According to Lee, 100 million enlightened people are required to effect a shift in global consciousness toward world peace. For followers, the sense of urgency is very real.

A friend of mine, a friendly, upbeat former student, decided to recruit me, along with everyone else she knew. The atmosphere at the Dahn centre in South Korea where I was first introduced seemed otherworldly. An enormous mural covered one wall - a sunlit North Korean mountain range depicting the birthplace of Dangun, the mythical founder and first enlightened leader of Korea. The members smiled continuously and were inordinately friendly to me, a complete stranger.

Their white (white is a symbol of purity) hanbok (traditional jacket and pants) strangely bore a symbol of their own esoteric calendar with the year 4557 in the centre. Wearing this outfit helps one to focus, they said, and they lent me one. I began to feel like one of the group.

Dahn offers a vigorous workout. We began by playfully slapping the lower parts of our stomach area (dahnjon) in a swaying motion. This was a warm-up to neck and shoulder stretches, then more rigorous tai-chi-style exercises. The initial class left me sore but happy.

Afterwards, my friend appeared for Dahn's customary tea. Here, the teacher gets to know you, finds what makes you tick, your strengths and weaknesses. Close relationships form among people with a shared purpose. But I was surprised that enlightenment was for sale at an exercise centre, where instructors persistently urged members to purchase higher-level courses, costly healing products and Lee's books.

The costs varied from around $1,500 for "New Human" training and $3,000 for a world lifetime membership to around $10,000 for healer school training and $20,000 for an ancestor liberation ceremony.

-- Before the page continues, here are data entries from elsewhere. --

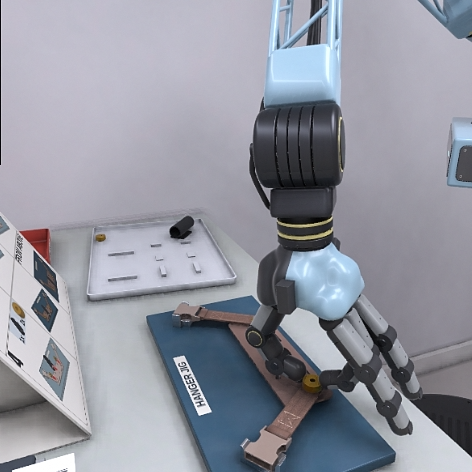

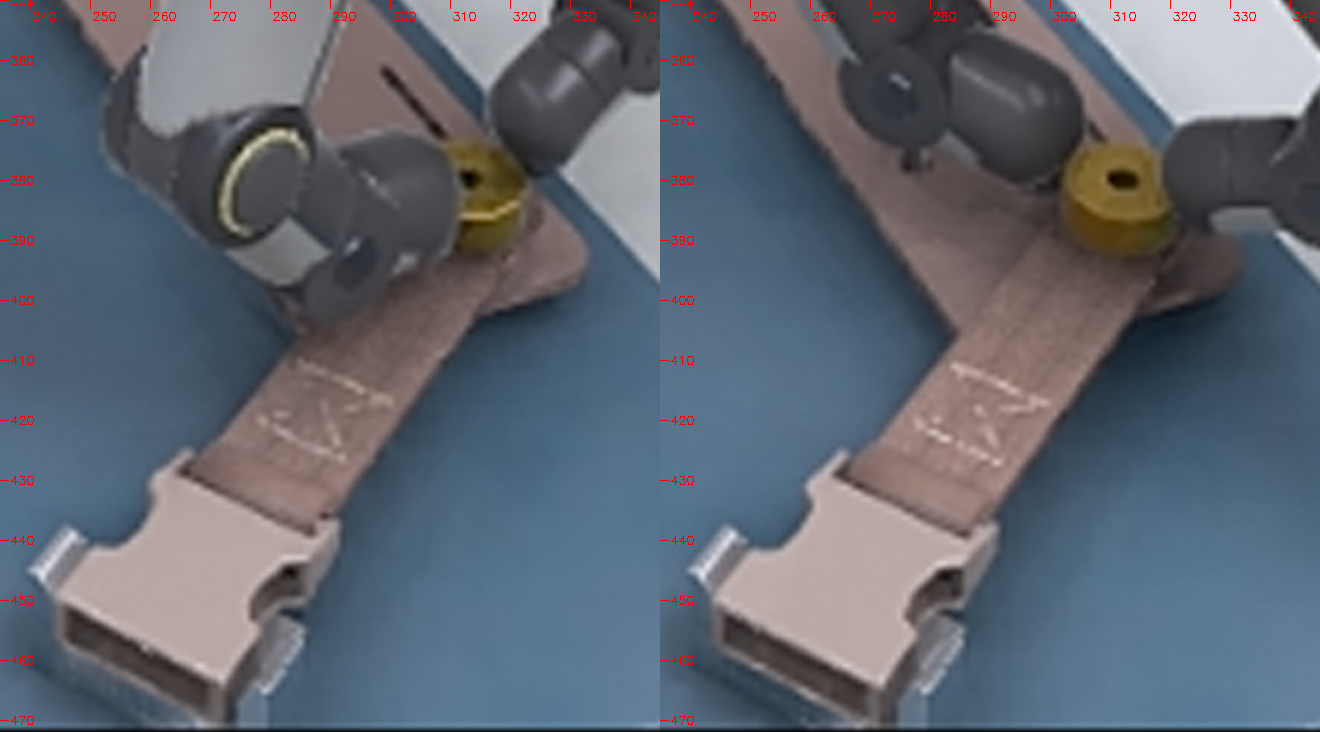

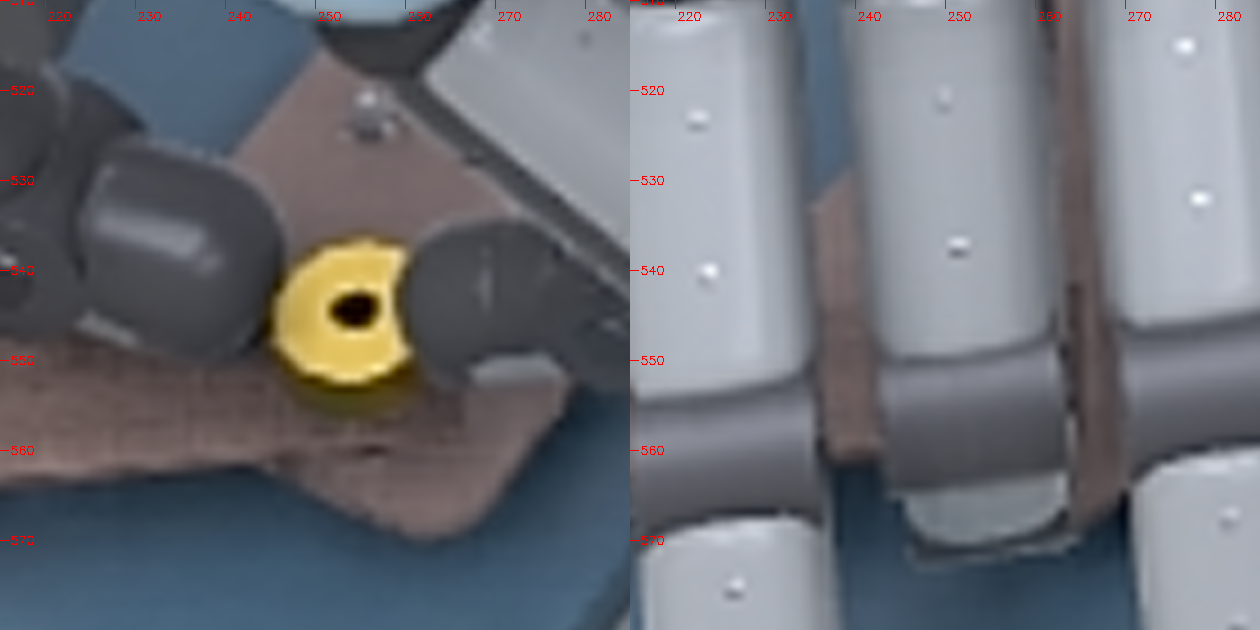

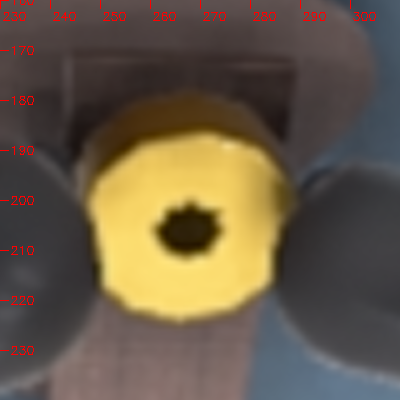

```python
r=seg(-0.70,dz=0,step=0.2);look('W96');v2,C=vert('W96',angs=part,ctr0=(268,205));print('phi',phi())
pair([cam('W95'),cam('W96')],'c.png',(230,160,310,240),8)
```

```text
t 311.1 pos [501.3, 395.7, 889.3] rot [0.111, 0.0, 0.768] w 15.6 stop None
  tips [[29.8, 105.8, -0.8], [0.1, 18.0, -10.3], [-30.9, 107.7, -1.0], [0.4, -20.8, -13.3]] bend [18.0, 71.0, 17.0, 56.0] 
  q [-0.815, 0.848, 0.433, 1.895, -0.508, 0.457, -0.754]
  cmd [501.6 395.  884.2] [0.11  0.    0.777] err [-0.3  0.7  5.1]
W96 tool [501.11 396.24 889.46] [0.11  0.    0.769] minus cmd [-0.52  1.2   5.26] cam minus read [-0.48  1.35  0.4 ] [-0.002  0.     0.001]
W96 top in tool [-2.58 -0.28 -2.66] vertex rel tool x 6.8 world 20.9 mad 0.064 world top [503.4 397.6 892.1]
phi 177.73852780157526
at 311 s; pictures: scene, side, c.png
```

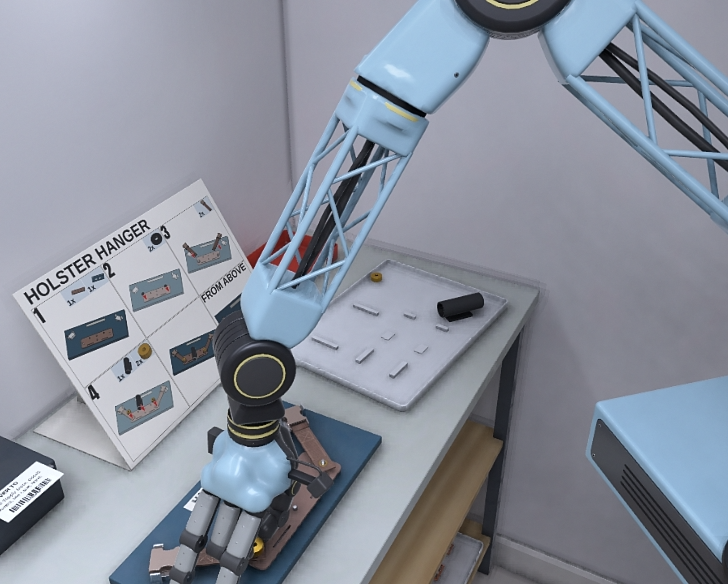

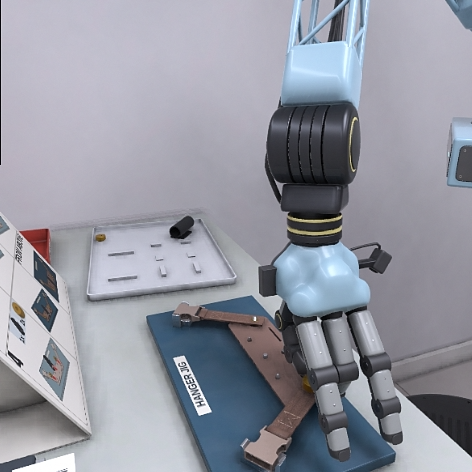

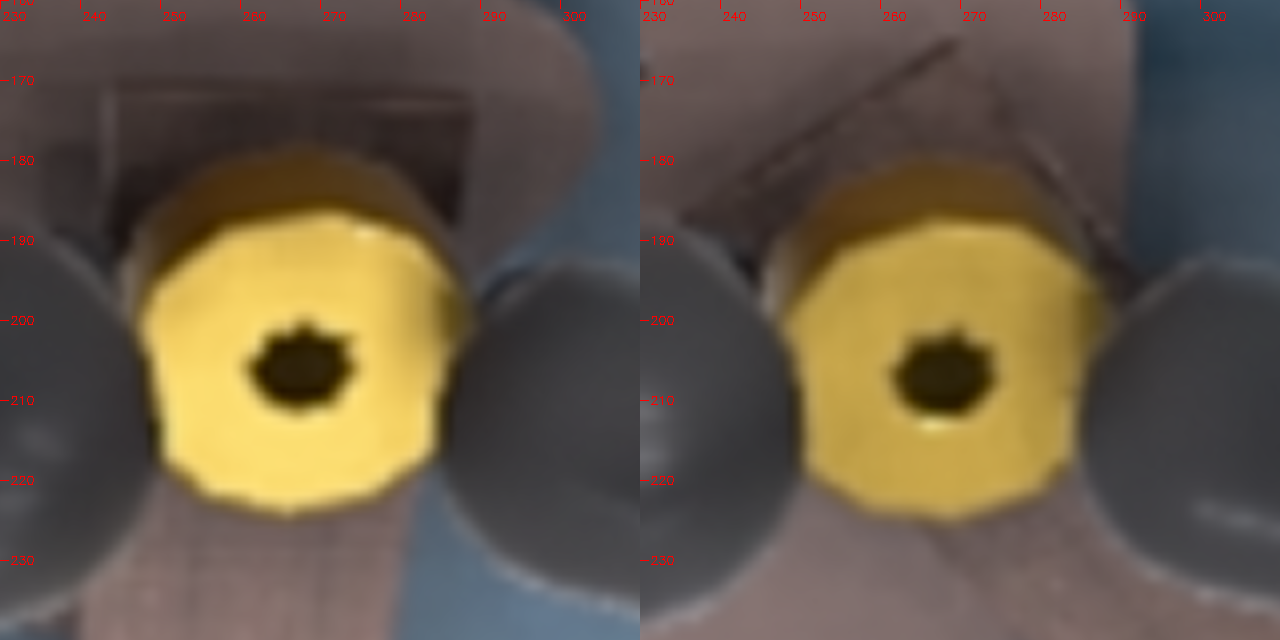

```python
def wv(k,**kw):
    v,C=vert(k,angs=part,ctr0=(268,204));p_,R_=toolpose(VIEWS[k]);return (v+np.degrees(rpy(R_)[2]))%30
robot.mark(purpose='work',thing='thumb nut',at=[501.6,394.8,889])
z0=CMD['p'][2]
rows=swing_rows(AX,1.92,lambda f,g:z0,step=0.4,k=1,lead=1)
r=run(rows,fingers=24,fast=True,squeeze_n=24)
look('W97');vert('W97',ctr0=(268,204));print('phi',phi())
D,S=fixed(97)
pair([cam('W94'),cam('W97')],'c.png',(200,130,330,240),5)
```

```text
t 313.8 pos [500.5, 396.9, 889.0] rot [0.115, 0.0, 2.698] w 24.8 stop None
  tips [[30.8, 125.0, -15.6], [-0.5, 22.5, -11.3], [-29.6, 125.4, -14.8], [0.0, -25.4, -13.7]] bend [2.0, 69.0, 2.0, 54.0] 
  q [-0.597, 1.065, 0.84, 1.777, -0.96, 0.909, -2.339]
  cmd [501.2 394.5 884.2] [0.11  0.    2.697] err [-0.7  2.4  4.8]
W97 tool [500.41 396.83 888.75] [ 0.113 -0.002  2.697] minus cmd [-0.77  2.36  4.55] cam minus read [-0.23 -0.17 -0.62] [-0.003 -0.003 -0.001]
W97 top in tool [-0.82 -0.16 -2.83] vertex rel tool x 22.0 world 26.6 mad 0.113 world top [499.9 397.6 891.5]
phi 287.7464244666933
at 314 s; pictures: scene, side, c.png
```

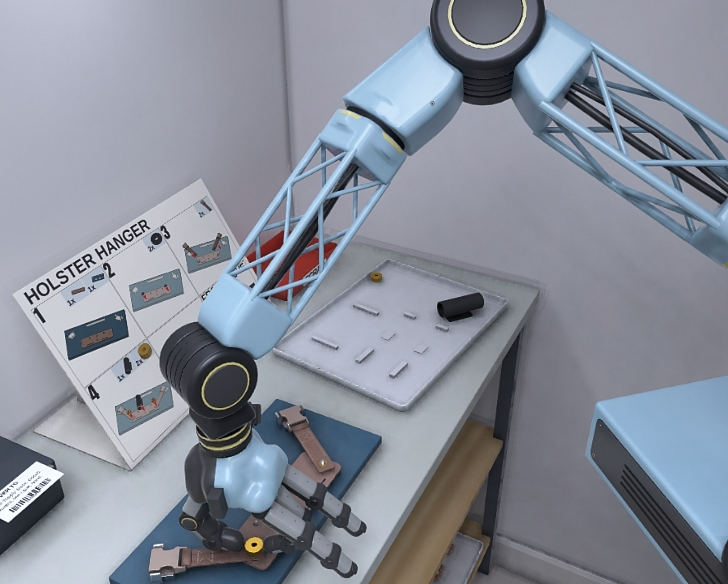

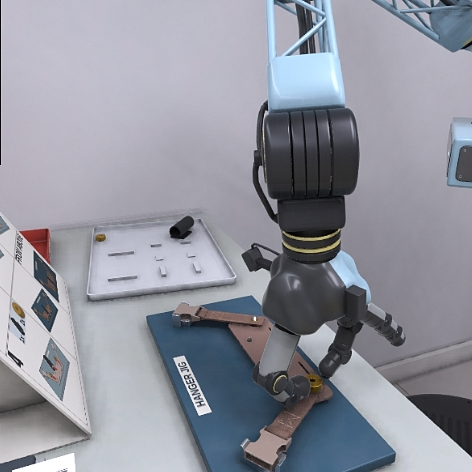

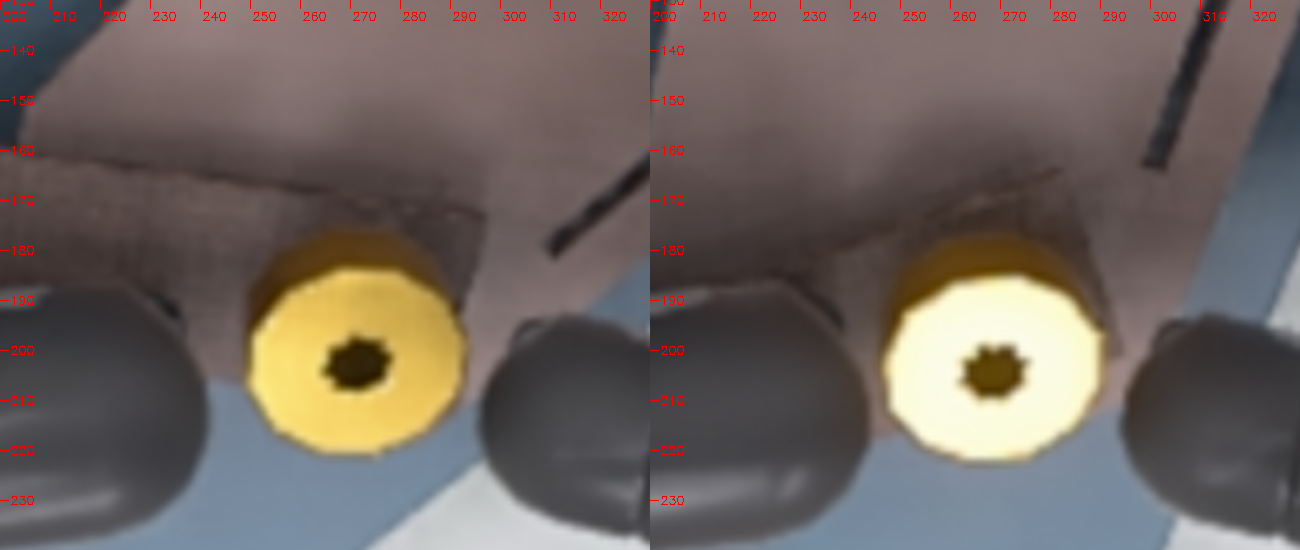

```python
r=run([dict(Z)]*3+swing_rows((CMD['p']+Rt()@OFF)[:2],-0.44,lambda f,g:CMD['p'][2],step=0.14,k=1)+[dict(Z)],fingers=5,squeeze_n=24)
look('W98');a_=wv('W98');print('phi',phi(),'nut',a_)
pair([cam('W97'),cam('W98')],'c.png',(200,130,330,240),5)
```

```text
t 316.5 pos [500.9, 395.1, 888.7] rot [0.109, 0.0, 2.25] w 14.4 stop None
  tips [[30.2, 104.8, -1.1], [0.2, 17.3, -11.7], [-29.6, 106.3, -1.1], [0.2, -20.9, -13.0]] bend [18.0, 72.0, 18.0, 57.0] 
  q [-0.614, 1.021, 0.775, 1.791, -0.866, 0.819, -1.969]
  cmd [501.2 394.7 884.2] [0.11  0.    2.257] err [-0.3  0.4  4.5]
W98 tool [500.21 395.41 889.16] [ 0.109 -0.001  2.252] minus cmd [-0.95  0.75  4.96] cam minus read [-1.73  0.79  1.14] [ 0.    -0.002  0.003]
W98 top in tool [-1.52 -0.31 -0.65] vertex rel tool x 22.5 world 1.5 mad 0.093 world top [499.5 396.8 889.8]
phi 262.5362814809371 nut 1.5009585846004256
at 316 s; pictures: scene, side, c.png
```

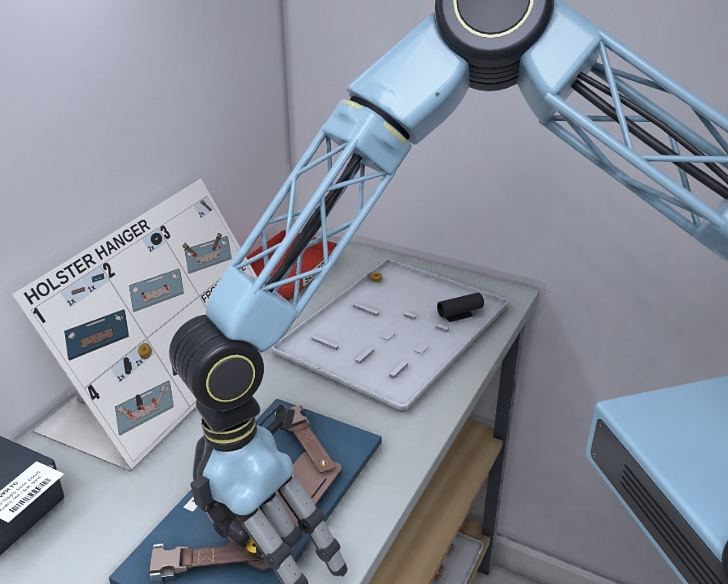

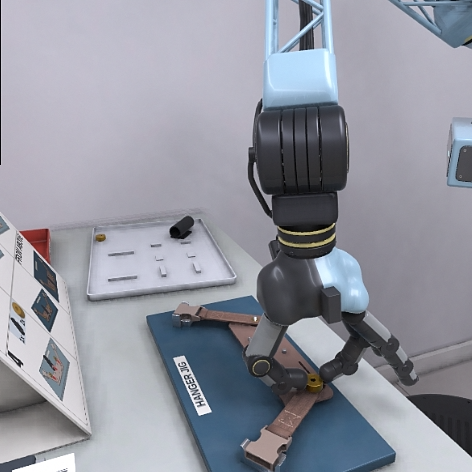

I exercised during those peaceful days with my new friends. Smiles brightened our faces; we shared jokes. This was where we wanted to be. Each new person in Dahn gets a peaceful, "love-bombing" honeymoon period while you bond with the Dahn centre . I realized later that the good vibrations would not last for those who questioned.

Our teacher, who was required to live in the centre, always offered kind words of encouragement. Members reciprocated by bringing gifts of food and plants. We also threw parties for departing staff, whom Dahn relocates about every six months. Dahn enlightenment is not easy. As I found out when I was recruited to teach, head office decides where to place teachers, in Korea or overseas. They must leave family and friends behind. Dahn doesn't want teachers becoming too attached to any place.

A few of the teachers I met at Dahn's frequent fundraising, farewell and recruitment parties expressed personal regrets to me privately. They missed their close friends at far-off centres and hoped to return one day. The sacrifice the teachers make is enormous. Dahn sometimes arranges marriages for green card and visa purposes, but most teachers give up their personal life to follow Lee's goals.

Dahn is mostly about exercising, but Brain Respiration, the name of the program, while enhancing mental faculties, is also supposed to bestow paranormal abilities: seeing while blindfolded and bending spoons telekinetically.

Dahn makes itself available to most people, with a few exceptions: the homeless, Africans, people in small towns and skeptics. According to my teacher, they're not ready for enlightenment.

Lee's followers believe he holds great mystical wisdom, but they're discouraged from asking questions. A Dahn teacher told me repeatedly that Eastern philosophy should not face critical probing. I began to find the this formula for happiness hard to swallow. Can we really find enlightenment where questions are not permitted?

My friend joyfully bought into Dahn and encouraged me to do the same, offering me Lee's books as gifts. Somehow, she thought I would tolerate the constant sales pitches. The centre staff continued to advise me to stop asking why a supposedly non-religious exercise business would establish a religious tax-exempt organization like Tao Fellowship.

By the third "Be quiet," I felt on a subconscious "true-self" level (a Dahn expression) that Dahn was not for me. But it took me six months to leave.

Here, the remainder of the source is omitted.